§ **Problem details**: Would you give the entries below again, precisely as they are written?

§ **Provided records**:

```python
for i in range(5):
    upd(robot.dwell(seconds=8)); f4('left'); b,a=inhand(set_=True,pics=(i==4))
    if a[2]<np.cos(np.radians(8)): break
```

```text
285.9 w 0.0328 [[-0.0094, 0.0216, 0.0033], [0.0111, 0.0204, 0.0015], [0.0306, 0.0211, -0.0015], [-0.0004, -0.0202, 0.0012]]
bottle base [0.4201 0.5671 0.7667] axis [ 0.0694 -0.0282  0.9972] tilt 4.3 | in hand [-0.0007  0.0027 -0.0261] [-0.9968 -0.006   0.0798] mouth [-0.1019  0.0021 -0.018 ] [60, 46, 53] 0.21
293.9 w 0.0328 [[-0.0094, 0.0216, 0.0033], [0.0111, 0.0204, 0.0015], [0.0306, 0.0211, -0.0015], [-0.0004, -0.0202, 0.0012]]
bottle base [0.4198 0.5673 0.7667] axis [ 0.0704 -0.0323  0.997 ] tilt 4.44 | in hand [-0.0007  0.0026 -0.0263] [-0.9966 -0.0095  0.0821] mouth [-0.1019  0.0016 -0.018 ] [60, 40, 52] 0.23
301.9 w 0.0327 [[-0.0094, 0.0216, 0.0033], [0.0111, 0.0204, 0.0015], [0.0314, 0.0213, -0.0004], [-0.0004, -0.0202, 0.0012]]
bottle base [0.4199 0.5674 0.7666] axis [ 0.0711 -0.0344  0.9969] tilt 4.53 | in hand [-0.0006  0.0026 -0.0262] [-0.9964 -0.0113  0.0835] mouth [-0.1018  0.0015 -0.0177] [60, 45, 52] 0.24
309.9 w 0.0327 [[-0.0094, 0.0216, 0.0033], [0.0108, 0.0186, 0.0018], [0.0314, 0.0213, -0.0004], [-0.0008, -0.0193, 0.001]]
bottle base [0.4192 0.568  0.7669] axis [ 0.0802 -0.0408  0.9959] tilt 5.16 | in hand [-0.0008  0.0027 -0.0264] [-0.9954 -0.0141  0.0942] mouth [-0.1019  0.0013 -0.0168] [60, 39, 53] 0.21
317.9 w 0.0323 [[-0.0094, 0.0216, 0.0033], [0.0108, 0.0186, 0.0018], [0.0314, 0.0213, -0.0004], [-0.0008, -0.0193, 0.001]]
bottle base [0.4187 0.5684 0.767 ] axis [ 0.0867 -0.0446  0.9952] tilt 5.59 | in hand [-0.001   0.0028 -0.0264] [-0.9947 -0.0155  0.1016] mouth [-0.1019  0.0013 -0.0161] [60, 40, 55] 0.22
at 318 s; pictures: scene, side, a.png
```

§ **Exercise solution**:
```python
for i in range(5):
    upd(robot.dwell(seconds=8)); f4('left'); b,a=inhand(set_=True,pics=(i==4))
    if a[2]<np.cos(np.radians(8)): break
```

```text
285.9 w 0.0328 [[-0.0094, 0.0216, 0.0033], [0.0111, 0.0204, 0.0015], [0.0306, 0.0211, -0.0015], [-0.0004, -0.0202, 0.0012]]
bottle base [0.4201 0.5671 0.7667] axis [ 0.0694 -0.0282  0.9972] tilt 4.3 | in hand [-0.0007  0.0027 -0.0261] [-0.9968 -0.006   0.0798] mouth [-0.1019  0.0021 -0.018 ] [60, 46, 53] 0.21
293.9 w 0.0328 [[-0.0094, 0.0216, 0.0033], [0.0111, 0.0204, 0.0015], [0.0306, 0.0211, -0.0015], [-0.0004, -0.0202, 0.0012]]
bottle base [0.4198 0.5673 0.7667] axis [ 0.0704 -0.0323  0.997 ] tilt 4.44 | in hand [-0.0007  0.0026 -0.0263] [-0.9966 -0.0095  0.0821] mouth [-0.1019  0.0016 -0.018 ] [60, 40, 52] 0.23
301.9 w 0.0327 [[-0.0094, 0.0216, 0.0033], [0.0111, 0.0204, 0.0015], [0.0314, 0.0213, -0.0004], [-0.0004, -0.0202, 0.0012]]
bottle base [0.4199 0.5674 0.7666] axis [ 0.0711 -0.0344  0.9969] tilt 4.53 | in hand [-0.0006  0.0026 -0.0262] [-0.9964 -0.0113  0.0835] mouth [-0.1018  0.0015 -0.0177] [60, 45, 52] 0.24
309.9 w 0.0327 [[-0.0094, 0.0216, 0.0033], [0.0108, 0.0186, 0.0018], [0.0314, 0.0213, -0.0004], [-0.0008, -0.0193, 0.001]]
bottle base [0.4192 0.568  0.7669] axis [ 0.0802 -0.0408  0.9959] tilt 5.16 | in hand [-0.0008  0.0027 -0.0264] [-0.9954 -0.0141  0.0942] mouth [-0.1019  0.0013 -0.0168] [60, 39, 53] 0.21
317.9 w 0.0323 [[-0.0094, 0.0216, 0.0033], [0.0108, 0.0186, 0.0018], [0.0314, 0.0213, -0.0004], [-0.0008, -0.0193, 0.001]]
bottle base [0.4187 0.5684 0.767 ] axis [ 0.0867 -0.0446  0.9952] tilt 5.59 | in hand [-0.001   0.0028 -0.0264] [-0.9947 -0.0155  0.1016] mouth [-0.1019  0.0013 -0.0161] [60, 40, 55] 0.22
at 318 s; pictures: scene, side, a.png
```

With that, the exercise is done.